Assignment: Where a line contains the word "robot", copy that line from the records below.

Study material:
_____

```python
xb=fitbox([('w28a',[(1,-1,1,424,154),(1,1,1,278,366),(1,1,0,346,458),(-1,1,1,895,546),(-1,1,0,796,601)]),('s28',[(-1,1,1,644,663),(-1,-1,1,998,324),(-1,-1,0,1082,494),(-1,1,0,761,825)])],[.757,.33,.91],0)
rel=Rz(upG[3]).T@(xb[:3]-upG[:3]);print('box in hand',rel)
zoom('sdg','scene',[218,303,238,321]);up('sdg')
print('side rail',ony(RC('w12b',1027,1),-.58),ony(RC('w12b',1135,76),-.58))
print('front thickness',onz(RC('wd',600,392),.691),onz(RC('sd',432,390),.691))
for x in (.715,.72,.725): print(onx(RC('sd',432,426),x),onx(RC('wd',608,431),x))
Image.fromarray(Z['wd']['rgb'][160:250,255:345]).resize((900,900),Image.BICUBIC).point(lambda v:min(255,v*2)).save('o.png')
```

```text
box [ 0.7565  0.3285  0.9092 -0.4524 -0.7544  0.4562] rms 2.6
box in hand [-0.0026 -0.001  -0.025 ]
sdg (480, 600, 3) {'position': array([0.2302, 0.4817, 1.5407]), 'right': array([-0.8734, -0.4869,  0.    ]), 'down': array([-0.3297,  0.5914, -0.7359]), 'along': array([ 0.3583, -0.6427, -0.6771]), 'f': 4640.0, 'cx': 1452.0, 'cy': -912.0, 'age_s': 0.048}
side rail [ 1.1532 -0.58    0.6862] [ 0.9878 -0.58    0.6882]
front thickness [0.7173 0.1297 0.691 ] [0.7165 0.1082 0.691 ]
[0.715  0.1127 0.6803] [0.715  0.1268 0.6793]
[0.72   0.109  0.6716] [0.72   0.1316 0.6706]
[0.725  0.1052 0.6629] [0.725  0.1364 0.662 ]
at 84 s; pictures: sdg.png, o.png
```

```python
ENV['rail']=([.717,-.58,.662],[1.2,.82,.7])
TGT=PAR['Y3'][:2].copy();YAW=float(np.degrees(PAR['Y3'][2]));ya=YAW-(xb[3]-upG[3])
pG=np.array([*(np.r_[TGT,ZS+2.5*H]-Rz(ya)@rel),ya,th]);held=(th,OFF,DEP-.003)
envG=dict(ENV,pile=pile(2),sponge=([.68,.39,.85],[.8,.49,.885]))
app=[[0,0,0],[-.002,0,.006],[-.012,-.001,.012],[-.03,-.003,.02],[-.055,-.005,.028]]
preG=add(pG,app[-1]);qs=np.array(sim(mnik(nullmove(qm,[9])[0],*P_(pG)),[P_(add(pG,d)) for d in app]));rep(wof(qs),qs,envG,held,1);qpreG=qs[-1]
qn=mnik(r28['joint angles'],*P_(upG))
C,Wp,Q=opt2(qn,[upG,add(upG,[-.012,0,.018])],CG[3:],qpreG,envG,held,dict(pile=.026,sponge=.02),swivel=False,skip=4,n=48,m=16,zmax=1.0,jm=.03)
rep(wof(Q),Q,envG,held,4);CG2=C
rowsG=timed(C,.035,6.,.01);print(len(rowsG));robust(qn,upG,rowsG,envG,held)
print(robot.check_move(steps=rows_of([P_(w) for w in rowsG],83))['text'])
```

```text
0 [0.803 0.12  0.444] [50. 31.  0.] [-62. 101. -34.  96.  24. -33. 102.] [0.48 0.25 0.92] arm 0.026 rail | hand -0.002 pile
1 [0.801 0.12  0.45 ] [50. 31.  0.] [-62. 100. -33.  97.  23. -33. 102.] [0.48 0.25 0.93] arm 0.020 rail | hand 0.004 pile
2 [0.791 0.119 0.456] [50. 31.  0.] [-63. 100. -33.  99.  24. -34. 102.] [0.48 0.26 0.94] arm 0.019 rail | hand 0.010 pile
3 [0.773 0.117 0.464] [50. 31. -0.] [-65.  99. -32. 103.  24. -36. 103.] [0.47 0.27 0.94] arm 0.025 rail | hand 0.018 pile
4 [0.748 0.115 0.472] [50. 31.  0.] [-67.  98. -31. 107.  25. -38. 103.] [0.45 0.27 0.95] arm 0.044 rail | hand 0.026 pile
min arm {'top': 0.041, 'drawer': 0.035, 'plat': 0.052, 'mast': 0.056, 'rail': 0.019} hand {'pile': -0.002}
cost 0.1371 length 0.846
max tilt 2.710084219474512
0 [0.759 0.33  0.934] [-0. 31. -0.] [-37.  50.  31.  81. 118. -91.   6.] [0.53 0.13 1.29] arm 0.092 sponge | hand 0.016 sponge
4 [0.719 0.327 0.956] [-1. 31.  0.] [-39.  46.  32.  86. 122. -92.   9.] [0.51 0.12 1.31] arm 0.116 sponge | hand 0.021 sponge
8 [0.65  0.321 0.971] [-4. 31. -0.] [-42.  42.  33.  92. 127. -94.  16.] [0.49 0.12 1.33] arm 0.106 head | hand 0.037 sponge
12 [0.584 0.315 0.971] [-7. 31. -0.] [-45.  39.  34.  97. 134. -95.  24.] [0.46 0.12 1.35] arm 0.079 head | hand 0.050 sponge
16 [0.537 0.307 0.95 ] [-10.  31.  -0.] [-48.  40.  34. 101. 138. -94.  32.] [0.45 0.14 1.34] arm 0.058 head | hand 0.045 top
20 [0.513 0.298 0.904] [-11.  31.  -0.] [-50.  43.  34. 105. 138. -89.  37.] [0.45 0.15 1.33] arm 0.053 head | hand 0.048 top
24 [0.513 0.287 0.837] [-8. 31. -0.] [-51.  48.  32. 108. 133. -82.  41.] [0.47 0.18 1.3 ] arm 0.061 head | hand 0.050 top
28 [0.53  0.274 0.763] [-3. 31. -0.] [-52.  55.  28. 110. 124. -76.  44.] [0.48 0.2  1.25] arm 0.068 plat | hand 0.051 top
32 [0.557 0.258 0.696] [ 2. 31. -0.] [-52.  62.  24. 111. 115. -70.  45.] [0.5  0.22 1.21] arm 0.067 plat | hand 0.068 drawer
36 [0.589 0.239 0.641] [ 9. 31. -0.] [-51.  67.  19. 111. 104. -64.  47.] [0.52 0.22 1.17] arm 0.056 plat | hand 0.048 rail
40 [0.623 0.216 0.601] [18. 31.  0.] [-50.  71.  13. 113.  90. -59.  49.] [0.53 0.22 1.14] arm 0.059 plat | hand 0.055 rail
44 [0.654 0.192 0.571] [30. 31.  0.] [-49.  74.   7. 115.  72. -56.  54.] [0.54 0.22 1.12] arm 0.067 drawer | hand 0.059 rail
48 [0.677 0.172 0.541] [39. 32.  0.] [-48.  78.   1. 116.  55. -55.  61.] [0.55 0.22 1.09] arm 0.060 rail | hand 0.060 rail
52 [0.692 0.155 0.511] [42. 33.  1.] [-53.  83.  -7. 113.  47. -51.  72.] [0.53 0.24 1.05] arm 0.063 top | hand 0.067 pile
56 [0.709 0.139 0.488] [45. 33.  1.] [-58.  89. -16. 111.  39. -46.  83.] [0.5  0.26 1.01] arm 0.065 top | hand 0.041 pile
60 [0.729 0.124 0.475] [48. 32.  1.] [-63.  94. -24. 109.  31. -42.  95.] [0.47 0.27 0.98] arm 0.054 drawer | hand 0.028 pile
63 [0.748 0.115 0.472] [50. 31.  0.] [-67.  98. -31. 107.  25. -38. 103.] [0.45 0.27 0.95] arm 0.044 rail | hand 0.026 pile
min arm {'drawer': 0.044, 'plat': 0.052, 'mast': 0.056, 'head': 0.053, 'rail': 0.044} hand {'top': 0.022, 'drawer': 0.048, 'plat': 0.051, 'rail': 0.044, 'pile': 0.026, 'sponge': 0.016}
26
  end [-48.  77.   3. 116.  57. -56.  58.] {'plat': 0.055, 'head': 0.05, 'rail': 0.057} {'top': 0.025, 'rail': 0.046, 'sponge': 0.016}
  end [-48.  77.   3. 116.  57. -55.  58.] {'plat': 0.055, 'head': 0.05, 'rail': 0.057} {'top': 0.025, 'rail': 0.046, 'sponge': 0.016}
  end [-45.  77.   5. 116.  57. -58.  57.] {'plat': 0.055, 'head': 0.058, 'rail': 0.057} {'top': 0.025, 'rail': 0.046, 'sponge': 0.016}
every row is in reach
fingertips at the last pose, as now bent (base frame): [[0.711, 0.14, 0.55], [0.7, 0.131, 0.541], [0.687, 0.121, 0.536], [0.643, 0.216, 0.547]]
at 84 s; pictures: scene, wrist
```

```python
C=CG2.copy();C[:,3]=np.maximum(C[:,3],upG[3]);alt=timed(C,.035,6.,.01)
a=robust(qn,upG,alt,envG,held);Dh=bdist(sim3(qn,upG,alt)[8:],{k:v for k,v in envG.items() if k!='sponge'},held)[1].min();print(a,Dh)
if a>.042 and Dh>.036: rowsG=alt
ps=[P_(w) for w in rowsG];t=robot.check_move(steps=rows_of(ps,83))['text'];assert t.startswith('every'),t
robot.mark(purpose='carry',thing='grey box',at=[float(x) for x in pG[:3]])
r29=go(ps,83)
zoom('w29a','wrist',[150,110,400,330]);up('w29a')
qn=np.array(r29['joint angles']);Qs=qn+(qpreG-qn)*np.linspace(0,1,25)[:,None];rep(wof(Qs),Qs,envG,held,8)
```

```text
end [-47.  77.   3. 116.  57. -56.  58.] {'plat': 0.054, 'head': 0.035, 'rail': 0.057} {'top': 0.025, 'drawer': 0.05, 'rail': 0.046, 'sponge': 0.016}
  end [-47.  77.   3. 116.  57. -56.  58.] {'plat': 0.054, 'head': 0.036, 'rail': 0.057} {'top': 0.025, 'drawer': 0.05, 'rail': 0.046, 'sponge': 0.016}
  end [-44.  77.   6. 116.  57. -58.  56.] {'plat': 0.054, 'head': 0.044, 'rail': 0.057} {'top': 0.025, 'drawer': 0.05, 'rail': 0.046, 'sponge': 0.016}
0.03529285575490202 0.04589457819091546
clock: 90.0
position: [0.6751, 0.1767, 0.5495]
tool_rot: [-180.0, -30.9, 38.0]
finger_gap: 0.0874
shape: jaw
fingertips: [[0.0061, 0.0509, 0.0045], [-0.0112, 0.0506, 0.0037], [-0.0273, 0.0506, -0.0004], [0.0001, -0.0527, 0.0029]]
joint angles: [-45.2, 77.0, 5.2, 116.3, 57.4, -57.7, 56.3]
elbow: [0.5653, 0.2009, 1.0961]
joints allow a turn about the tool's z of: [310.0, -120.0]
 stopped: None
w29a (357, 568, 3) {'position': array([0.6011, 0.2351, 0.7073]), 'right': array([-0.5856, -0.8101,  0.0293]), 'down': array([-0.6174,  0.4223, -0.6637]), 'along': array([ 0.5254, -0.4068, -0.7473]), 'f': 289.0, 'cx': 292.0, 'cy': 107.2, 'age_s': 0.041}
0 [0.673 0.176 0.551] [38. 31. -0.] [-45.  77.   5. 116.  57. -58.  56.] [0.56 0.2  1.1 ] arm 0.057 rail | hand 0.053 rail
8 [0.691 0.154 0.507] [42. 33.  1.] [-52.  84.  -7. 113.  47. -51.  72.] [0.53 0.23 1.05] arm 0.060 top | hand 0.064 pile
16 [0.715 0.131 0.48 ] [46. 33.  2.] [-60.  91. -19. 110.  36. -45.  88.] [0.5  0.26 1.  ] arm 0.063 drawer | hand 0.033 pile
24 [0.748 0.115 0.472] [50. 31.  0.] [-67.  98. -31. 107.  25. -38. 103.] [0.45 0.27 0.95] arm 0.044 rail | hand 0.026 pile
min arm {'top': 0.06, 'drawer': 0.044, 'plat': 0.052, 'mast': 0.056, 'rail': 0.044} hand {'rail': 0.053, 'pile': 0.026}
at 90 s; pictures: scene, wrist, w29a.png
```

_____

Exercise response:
print(robot.check_move(steps=rows_of([P_(w) for w in rowsG],83))['text'])
ps=[P_(w) for w in rowsG];t=robot.check_move(steps=rows_of(ps,83))['text'];assert t.startswith('every'),t
robot.mark(purpose='carry',thing='grey box',at=[float(x) for x in pG[:3]])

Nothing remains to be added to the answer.